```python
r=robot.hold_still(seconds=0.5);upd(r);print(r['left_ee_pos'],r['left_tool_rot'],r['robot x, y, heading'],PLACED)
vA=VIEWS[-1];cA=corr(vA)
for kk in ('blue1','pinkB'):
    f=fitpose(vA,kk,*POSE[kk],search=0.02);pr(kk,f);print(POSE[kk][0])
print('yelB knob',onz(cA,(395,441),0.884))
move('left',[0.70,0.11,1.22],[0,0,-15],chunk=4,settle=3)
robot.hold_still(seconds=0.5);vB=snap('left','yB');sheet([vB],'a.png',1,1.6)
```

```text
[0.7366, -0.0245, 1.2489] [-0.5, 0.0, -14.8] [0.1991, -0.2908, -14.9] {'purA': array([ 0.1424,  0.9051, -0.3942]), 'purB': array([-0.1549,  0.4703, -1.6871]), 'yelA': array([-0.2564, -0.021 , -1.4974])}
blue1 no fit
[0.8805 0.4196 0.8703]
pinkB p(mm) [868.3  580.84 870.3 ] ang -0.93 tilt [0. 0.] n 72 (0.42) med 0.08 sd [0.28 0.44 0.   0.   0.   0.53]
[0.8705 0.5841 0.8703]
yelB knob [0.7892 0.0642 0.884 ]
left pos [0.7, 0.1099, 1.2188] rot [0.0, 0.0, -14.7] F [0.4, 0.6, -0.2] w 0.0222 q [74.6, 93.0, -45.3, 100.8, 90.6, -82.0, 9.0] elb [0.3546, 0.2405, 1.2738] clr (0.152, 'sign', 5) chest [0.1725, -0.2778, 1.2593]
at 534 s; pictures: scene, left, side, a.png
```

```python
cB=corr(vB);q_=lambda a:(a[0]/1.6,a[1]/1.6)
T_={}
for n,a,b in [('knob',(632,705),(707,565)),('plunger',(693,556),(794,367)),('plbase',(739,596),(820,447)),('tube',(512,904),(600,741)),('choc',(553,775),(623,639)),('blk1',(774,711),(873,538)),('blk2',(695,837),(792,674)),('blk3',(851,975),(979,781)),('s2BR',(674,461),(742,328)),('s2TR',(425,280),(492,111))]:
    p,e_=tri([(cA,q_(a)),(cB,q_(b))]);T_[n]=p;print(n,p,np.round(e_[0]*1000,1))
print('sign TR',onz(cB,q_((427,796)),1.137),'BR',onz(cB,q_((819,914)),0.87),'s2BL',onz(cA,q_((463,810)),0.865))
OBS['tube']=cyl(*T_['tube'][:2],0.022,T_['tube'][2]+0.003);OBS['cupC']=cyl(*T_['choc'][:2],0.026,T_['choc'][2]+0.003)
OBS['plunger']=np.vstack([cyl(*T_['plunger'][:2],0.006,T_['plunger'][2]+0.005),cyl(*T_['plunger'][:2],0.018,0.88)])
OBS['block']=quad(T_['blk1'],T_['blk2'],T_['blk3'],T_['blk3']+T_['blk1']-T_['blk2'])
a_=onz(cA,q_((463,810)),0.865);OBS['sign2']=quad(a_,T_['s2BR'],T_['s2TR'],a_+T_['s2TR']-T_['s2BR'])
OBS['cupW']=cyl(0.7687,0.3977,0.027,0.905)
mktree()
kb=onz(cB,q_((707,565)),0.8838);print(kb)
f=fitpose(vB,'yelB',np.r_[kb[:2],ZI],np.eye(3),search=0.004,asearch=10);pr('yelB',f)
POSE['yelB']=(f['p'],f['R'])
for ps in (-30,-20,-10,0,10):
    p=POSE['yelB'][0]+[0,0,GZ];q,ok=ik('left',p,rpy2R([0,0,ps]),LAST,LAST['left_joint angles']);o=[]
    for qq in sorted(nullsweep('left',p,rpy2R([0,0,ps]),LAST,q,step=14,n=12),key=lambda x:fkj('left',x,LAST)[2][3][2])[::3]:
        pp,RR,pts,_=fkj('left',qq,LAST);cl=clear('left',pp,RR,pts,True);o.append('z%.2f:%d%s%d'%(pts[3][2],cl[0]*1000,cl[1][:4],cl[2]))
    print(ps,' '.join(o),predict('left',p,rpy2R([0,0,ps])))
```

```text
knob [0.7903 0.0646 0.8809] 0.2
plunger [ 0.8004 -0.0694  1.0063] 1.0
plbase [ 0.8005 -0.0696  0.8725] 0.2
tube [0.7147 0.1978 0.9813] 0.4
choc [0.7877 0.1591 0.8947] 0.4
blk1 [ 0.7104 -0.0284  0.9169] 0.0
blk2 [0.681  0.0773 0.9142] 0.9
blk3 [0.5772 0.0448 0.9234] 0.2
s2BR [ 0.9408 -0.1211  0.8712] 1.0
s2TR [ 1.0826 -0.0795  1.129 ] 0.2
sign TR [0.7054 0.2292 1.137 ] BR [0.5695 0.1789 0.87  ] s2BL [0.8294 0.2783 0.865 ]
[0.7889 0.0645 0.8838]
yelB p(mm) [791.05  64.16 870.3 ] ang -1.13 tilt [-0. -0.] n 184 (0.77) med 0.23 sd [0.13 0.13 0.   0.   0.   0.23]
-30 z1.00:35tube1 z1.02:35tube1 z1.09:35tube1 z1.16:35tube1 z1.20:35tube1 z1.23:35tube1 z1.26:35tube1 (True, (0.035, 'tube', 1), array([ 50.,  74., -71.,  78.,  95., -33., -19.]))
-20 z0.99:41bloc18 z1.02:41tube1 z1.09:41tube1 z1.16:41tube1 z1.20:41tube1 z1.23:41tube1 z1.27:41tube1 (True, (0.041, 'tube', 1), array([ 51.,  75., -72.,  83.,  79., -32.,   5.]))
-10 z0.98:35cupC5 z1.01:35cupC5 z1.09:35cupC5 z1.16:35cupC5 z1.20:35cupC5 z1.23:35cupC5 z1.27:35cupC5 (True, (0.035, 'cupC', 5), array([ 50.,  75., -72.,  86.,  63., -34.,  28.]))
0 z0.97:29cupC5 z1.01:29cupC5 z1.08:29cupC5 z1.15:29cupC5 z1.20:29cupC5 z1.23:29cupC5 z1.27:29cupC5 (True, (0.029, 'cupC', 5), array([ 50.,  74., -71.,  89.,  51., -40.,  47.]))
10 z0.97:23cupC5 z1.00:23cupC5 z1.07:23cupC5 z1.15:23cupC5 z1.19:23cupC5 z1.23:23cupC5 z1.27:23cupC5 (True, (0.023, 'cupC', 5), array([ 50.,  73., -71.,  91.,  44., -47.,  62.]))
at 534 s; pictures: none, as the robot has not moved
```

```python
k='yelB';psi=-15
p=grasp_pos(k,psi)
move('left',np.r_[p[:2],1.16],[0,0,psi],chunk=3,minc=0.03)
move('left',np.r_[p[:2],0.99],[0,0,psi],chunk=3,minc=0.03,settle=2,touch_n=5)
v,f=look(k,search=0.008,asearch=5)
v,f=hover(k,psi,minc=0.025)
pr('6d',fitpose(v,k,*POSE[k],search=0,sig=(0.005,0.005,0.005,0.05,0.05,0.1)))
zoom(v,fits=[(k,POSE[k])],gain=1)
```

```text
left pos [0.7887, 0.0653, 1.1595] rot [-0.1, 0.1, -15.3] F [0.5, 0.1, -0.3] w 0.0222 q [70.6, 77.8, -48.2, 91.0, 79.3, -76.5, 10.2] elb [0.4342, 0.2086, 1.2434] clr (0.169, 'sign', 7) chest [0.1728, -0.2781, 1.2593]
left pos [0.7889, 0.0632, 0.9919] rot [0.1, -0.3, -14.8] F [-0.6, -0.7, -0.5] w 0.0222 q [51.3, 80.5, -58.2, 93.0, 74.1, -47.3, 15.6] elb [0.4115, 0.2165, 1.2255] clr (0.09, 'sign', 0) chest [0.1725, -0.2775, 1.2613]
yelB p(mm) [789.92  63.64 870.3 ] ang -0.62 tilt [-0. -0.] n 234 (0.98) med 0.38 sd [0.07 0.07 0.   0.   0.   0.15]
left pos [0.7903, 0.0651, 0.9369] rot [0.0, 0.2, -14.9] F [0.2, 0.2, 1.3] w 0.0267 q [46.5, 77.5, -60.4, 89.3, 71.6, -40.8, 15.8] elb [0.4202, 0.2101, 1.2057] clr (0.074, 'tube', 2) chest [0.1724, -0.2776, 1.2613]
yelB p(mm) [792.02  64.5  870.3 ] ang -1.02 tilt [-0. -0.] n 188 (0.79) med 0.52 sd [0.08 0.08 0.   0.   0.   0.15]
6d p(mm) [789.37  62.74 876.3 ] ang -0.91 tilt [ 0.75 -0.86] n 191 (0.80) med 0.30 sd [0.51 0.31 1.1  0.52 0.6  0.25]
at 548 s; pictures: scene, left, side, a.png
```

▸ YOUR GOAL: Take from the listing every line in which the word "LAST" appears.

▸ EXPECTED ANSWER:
    p=POSE['yelB'][0]+[0,0,GZ];q,ok=ik('left',p,rpy2R([0,0,ps]),LAST,LAST['left_joint angles']);o=[]
    for qq in sorted(nullsweep('left',p,rpy2R([0,0,ps]),LAST,q,step=14,n=12),key=lambda x:fkj('left',x,LAST)[2][3][2])[::3]:
        pp,RR,pts,_=fkj('left',qq,LAST);cl=clear('left',pp,RR,pts,True);o.append('z%.2f:%d%s%d'%(pts[3][2],cl[0]*1000,cl[1][:4],cl[2]))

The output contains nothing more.